US panel backs COVID-19 boosters only for elderly, high-risk
WASHINGTON (AP) — An influential federal advisory panel overwhelmingly rejected a plan Friday to give Pfizer COVID-19 booster shots to most Americans, but it endorsed the extra shots for those who are 65 or older or run a high risk of severe disease.
The twin votes represented a heavy blow to the Biden administration's sweeping effort to shore up nearly all Americans' protection amid the spread of the highly contagious delta variant.
The decision was made by a committee of outside experts who advise the Food and Drug Administration.
In a surprising turn, the panel first rejected, by a vote of 16-2, boosters for nearly everyone.
Members cited a lack of safety data on extra doses and also raised doubts about the value of mass boosters, rather than ones targeted to specific groups.
Then, in an 18-0 vote, it endorsed the extra shot for select portions of the US population — namely, those most at risk from the virus.

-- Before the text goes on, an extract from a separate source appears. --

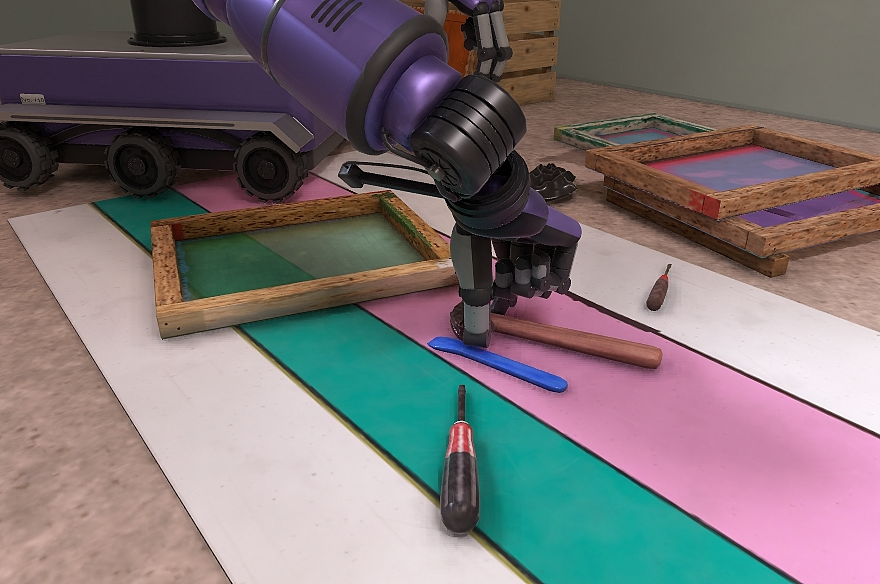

That would help salvage part of the White House's campaign but would still be a huge step back from the huge plan proposed by the administration a month ago to offer booster shots of both the Pfizer and Moderna vaccines to nearly all Americans eight months after they get their second dose.
Friday's vote was just the first step.
The FDA itself is expected to make a decision on boosters in the next few days, though it usually follows the committee's recommendations.
The offering of boosters is also subject to approval by the Centers for Disease Control and Prevention.
A CDC advisory panel is expected to take up the question on Wednesday.
The CDC has said it is considering boosters for older people, nursing home residents and front-line health care workers, rather than all adults.
Separate FDA and CDC decisions will be needed in order for people who received the Moderna or J&J shots to get boosters.
During several hours of vigorous debate Friday, members of the panel questioned the value of offering boosters to nearly everyone.
“I don't think a booster dose is going to significantly contribute to controlling the pandemic,” said Dr Cody Meissner of Tufts University.
“And I think it's important that the main message we transmit is that we've got to get everyone two doses.”
Dr Amanda Cohn of the Centers for Disease Control and Prevention said: “At this moment it is clear that the unvaccinated are driving transmission in the United States.”
Scientists inside and outside the government have been divided in recent days over the need for boosters and who should get them, and the World Health Organization has strongly objected to rich nations giving a third round of shots when poor countries don't have enough vaccines for their first.